The following facts are taken from plaintiff’s Complaint.
Plaintiff is a female African American of Nigerian nationality formerly employed by St.
Charles. At all relevant times, Maureen Morris was the Director of Human Resources at St.
Charles and Nancy Ladika was the “Night Supervisor,” though the Complaint does not contain
any further description of her supervisory function. The Complaint also does not provide any
further description of plaintiff’s employment. For example, it does not state the type of job
plaintiff held and for how long she held it.
Plaintiff alleges that she was injured at her job, but that defendants “made no disability
accommodation.” (Compl. ¶ 12.) The Complaint does not provide any details about what type
of injury plaintiff sustained or the type of accommodation she sought. Plaintiff claims that she
was “shocked and horrified by the way Defendants treated her and as a result [she] suffered
emotional distress.” (Id. ¶ 13.) According to the Complaint, defendants terminated plaintiff’s
employment on or about July 25, 2014. 1
Standard of Review for Motion to Dismiss
Generally, in deciding a motion to dismiss pursuant to Rule 12(b)(6), the court may
only consider facts stated in the complaint or “[d]ocuments that are attached to the complaint or
incorporated in it by reference.” Roth v. Jennings, 489 F.3d 499, 509 (2d Cir. 2007). Thus, to
the extent plaintiff includes minimal additional facts in her “Declaration in Opposition to
[Defendants’] Motion to Dismiss,” the Court has not considered those facts in determining this
In deciding a motion to dismiss under Federal Rule of Civil Procedure 12(b)(6), a court
should “draw all reasonable inferences in Plaintiff['s] favor, assume all well-pleaded factual
allegations to be true, and determine whether they plausibly give rise to an entitlement to relief.”
Faber v. Metro. Life Ins. Co., 648 F.3d 98, 104 (2d Cir. 2011) (internal quotation marks
omitted). The plausibility standard is guided by two principles. Ashcroft v. Iqbal, 556 U.S. 662,
678 (2009) (citing Bell Atl. Corp. v. Twombly, 550 U.S. 544 (2007)); accord Harris v. Mills, 572
F.3d 66, 71–72 (2d Cir. 2009). First, the principle that a court must accept all allegations as true
is inapplicable to legal conclusions.
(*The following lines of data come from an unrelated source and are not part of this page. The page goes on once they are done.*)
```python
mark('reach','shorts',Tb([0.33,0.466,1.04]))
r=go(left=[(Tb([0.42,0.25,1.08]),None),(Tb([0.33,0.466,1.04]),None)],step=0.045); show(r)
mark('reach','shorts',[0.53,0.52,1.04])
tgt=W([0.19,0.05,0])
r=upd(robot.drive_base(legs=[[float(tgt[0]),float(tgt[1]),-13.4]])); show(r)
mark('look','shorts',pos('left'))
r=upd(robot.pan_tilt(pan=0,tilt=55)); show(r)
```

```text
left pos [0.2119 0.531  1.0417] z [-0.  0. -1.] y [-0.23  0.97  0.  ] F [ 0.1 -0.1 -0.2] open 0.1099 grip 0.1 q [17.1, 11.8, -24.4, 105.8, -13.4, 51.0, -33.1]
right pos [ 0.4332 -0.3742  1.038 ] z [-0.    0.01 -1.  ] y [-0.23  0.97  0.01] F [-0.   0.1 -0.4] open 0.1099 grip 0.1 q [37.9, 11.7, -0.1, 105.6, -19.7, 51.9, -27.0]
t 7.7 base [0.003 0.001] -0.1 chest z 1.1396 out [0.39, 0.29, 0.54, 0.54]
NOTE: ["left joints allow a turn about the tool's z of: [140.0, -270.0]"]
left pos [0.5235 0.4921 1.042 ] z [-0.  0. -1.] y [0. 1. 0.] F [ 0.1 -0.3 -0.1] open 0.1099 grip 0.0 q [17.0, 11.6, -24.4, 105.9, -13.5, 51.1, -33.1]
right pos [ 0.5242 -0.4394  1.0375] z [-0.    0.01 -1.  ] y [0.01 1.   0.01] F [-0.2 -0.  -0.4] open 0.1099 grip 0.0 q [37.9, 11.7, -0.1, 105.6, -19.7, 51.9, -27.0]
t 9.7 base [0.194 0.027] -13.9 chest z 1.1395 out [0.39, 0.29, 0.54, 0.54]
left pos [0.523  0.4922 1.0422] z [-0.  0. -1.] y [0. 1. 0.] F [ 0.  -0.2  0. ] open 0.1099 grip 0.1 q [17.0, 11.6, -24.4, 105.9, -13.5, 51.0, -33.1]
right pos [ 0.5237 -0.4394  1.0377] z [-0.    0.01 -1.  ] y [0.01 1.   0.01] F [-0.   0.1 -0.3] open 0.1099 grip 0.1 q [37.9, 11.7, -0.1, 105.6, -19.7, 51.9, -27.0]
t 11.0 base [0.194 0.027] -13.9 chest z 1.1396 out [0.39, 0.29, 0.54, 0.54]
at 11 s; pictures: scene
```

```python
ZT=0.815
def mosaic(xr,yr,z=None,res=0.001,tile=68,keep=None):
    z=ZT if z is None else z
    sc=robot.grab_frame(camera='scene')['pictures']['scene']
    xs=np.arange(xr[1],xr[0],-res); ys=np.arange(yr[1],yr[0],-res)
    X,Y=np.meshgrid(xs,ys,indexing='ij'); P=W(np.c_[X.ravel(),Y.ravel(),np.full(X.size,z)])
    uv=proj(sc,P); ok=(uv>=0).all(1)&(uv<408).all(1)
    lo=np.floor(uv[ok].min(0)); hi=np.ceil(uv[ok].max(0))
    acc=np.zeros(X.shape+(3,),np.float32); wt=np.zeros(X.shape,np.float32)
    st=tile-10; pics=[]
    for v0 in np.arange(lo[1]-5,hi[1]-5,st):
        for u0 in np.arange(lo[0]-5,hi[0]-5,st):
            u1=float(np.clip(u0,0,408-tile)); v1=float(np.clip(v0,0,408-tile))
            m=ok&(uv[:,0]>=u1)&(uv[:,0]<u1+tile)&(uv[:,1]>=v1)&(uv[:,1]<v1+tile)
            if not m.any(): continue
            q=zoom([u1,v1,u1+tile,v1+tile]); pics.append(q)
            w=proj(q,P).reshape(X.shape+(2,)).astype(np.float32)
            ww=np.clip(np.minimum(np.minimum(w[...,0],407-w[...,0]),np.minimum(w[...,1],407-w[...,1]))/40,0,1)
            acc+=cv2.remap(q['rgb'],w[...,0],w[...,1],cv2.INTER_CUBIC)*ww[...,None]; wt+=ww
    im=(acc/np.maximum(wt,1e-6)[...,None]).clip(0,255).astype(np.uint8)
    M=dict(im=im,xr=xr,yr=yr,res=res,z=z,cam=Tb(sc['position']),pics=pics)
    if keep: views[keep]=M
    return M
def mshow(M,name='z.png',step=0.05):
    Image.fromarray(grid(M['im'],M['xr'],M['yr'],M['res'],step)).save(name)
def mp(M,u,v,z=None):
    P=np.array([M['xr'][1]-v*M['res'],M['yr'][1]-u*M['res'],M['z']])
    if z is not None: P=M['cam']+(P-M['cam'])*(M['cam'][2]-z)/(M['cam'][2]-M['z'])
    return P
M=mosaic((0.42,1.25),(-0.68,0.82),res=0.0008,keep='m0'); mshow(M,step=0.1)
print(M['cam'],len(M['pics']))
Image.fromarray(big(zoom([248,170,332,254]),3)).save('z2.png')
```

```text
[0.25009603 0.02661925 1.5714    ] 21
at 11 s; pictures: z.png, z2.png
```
Thus, “threadbare recitals of the elements of a cause of
action supported by mere conclusory statements, do not suffice.” Iqbal, 556 U.S. at 678.
Although “legal conclusions can provide the framework of a complaint, they must be supported
by factual allegations.” Id. at 679. A plaintiff must provide facts sufficient to allow each named
defendant to have a fair understanding of what the plaintiff is complaining about and to know
whether there is a legal basis for recovery. See Twombly, 550 U.S. at 555. Second, only
complaints that state a “plausible claim for relief” can survive a motion to dismiss. Iqbal, 556
U.S. at 679. “A claim has facial plausibility when the plaintiff pleads factual content that allows
the court to draw the reasonable inference that the defendant is liable for the misconduct alleged.
The plausibility standard is not akin to a ‘probability requirement,’ but asks for more than a sheer
possibility that defendant acted unlawfully. Where a complaint pleads facts that are “merely
consistent with” a defendant's liability, it ‘stops short of the line between possibility and
plausibility of ‘entitlement to relief.’ ” Id. at 678 (quoting Twombly, 550 U.S. at 556–57)
(internal citations omitted); see In re Elevator Antitrust Litig., 502 F.3d 47, 50 (2d Cir. 2007).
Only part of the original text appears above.